Olaf Growald
Trey Quinn and his daughter Olivia work a herd of Akaushi cattle in Stephenville.
Trey Quinn had always kept in the back of his mind a vision of a full-service beef company — cradle to grave and a place on the shelves of a retail store or a restaurant freezer.
For several years, he had been raising and backgrounding cattle to sell or to finish at feedlots in Texas, Kansas, and Nebraska.
And then the pandemic descended from the sky like an Old Testament horror story, taking us back in time kicking and screaming — and masked — to the days of ancestors. The blasted pandemic turned normalcy into a novelty for just about all of us, including Quinn and his wife, Amy.

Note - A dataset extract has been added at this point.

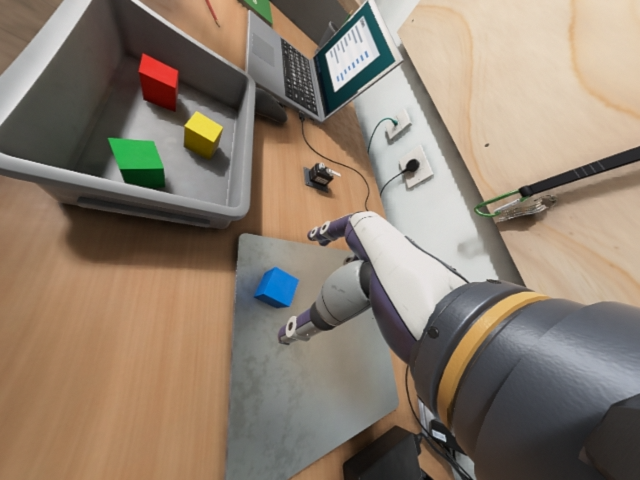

Since 2017, Quinn had been breeding Akaushi calves. He had had a commercial operation with angus cattle for years, but curiosity and lots of research led him to buying two Akaushi bulls from Texas-based HeartBrand Beef, which has a commanding presence in Akaushi genetics in the U.S. He was breeding to an angus cow, an F1 cross that certifies the beef as Akaushi. Once the cattle had reached “finishing” stage, he had an arrangement to sell them back to HeartBrand, which then processed them and took them to the retail market.
“If nothing had changed, including the agreement we had, we would have kept going as it was,” he says. “We’d have kept six back a year, sell some halves. I would have gotten a premium for selling them. And I still would have enjoyed it.”

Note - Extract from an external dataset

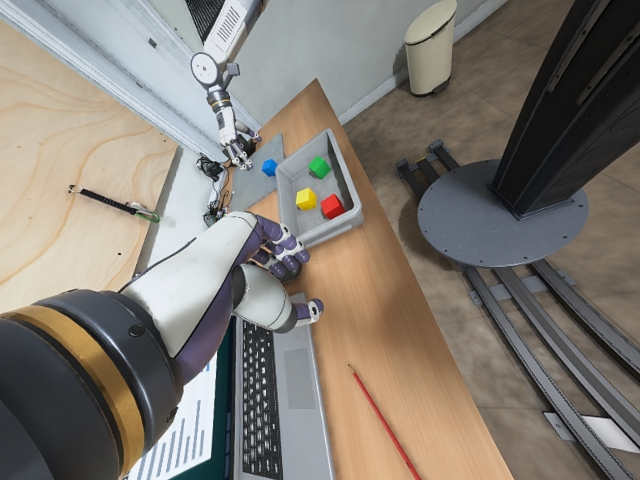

It did change, of course. The pandemic led to the shutdown that caused the closure of restaurants and eateries. Beef stacked up like oil tankers in the Gulf of Mexico with nowhere to go. Processing facilities began to go dark, and some shut down altogether.
“I got a call one day” from HeartBrand, says Quinn, “and they told me they couldn’t buy back the cattle. I told them, ‘I get it.’”
He had Akaushi cattle that were finishing at the feedlot ready for processing but now nowhere to go. And more on the way, also with nowhere to go. He basically had to give away those ready for slaughter.
Now he had to come up with a plan promptus for the calves on the way, about eight months out.
“I got out over my skis a little bit,” he says. “I told Amy, ‘Let’s do it ourselves. We’ll just do it ourselves. I’ve done this for years. I can do this.’”
That was how Quinn’s drastic pandemic pivot began. USDA- and Akaushi-certified Quinn Beef was born in the midst — and a result of — crisis. Certainly not an unheard-of scenario for entrepreneurs. He readily acknowledges that had he planned to expand the business he had going under normal circumstances, he would have needed probably close to two years to plan and sort out all the logistics involved. And there are many moving parts that under the pressing timelines have required a kind of quick thinking reserved for the clever and nimble.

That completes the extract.